New Tax Provisions from One Big Beautiful Bill Act
The One Big Beautiful Bill Act, which became law in July, introduces various new tax provisions and modifies existing ones. With the 2025 tax season approaching, here are some key updates to consider.
Your tax payment could potentially be lower, or your refund might increase, depending on the new regulations. However, figuring out your eligibility and the necessary documentation can be, well, quite complex and a bit overwhelming for many taxpayers.
As noted in an analysis by the Tax Foundation, “US tax laws are not simple; they are complex. Unfortunately, OBBBA has made the tax filing process even more complicated.”
Here are ten notable changes for individual filers.
1. Increase in Basic Deduction Amount
The basic deduction for 2025 has seen an increase. For single filers, the amount is now $15,750, up from $15,000. For married couples filing jointly, it rises from $30,000 to $31,500. Additionally, the standard deduction for heads of households will grow from $22,500 to $23,625.
Most tax filers opt for the standard deduction as it’s higher than the total of itemized deductions they could claim, like mortgage interest, state and local taxes, charitable contributions, and medical expenses.
If you were born before January 2, 1961, and have a valid Social Security number, there’s an additional deduction of $6,000 (or $12,000 if both spouses qualify for married couples). This deduction is separate from either the standard or itemized deductions.
However, if your modified adjusted gross income (MAGI) exceeds $75,000 ($150,000 for joint filers) but is below $175,000 ($250,000 for joint filers), this deduction will be reduced. No relief applies above these thresholds.
3. Increased State and Local Tax Deductions
The limit for deducting state and local taxes on federal income tax returns has increased from $10,000 to $40,000 ($20,000 for those married filing separately).
The SALT deduction allows you to deduct state and local income taxes or general sales taxes and, in certain cases, property taxes, provided the combined taxes do not exceed the limits.
If you’re a high-income filer, keep in mind the deductible amounts have caps. Specifically, this applies to individuals with a MAGI above $500,000 (or $250,000 for married filing separately).
If you purchased a new vehicle for personal use this year, you might be able to deduct part of the interest from your loan, but only if the vehicle’s final production stage was in the U.S. This should be noted at the time of purchase.
The maximum deductible amount per year is $10,000, which may decrease if your MAGI exceeds $100,000 ($200,000 for married couples).
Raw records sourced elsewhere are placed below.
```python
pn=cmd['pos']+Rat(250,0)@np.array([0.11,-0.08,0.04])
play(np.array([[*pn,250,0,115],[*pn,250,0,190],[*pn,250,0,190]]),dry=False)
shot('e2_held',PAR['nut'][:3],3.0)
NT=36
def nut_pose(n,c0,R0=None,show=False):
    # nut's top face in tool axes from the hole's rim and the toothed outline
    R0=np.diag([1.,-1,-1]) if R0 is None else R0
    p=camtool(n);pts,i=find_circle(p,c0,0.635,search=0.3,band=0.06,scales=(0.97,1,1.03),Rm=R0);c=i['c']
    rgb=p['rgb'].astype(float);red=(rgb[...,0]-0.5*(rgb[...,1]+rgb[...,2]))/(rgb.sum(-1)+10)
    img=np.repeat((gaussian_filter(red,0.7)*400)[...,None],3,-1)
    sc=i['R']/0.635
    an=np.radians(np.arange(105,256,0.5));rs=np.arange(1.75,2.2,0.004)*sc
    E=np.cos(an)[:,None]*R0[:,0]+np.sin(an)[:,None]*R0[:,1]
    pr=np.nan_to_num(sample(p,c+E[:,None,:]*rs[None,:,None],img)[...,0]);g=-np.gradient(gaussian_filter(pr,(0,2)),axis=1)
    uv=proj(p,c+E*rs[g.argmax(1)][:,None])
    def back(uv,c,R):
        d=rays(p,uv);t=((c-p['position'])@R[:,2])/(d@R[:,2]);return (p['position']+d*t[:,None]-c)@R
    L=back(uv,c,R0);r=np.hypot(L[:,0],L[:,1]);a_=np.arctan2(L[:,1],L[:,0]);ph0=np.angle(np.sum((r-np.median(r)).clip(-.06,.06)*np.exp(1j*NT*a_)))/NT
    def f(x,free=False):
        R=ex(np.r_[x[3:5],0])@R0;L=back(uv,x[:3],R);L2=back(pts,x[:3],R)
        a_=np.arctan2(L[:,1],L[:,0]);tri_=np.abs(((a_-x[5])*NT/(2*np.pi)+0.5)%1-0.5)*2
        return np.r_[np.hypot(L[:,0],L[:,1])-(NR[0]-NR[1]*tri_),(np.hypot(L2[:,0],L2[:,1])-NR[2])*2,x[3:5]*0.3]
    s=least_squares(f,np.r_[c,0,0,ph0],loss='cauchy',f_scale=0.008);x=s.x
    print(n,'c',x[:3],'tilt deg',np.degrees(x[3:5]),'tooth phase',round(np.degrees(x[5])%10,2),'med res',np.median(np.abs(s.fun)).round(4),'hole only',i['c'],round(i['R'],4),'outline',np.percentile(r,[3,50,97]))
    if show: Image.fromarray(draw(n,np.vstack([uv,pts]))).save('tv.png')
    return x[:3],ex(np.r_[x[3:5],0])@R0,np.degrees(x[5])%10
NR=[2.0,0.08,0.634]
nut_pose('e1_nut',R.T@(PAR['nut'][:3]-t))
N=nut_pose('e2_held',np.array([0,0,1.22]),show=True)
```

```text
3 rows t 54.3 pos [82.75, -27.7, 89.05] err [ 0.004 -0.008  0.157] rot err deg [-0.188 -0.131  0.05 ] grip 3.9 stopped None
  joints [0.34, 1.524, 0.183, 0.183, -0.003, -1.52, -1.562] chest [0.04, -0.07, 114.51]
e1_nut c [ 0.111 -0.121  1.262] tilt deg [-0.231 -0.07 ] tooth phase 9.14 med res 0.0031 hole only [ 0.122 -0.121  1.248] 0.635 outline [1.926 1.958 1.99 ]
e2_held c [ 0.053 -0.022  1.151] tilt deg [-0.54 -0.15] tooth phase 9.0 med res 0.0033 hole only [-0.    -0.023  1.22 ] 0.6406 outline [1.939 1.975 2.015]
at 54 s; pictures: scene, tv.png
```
No deduction is permitted if your MAGI exceeds $149,000 ($249,000 for joint filers).
Lenders typically file forms reporting the interest you’ve paid to both you and the IRS, but this year, they are not mandated to do so. To keep accurate records, you should check your loan statements or consult your lender for the interest you paid in 2025, as advised by Tom Oseven, director of tax content at the National Association of Tax Professionals.
To claim this deduction, you’ll need to complete New Form – Schedule 1-A, according to draft IRS instructions.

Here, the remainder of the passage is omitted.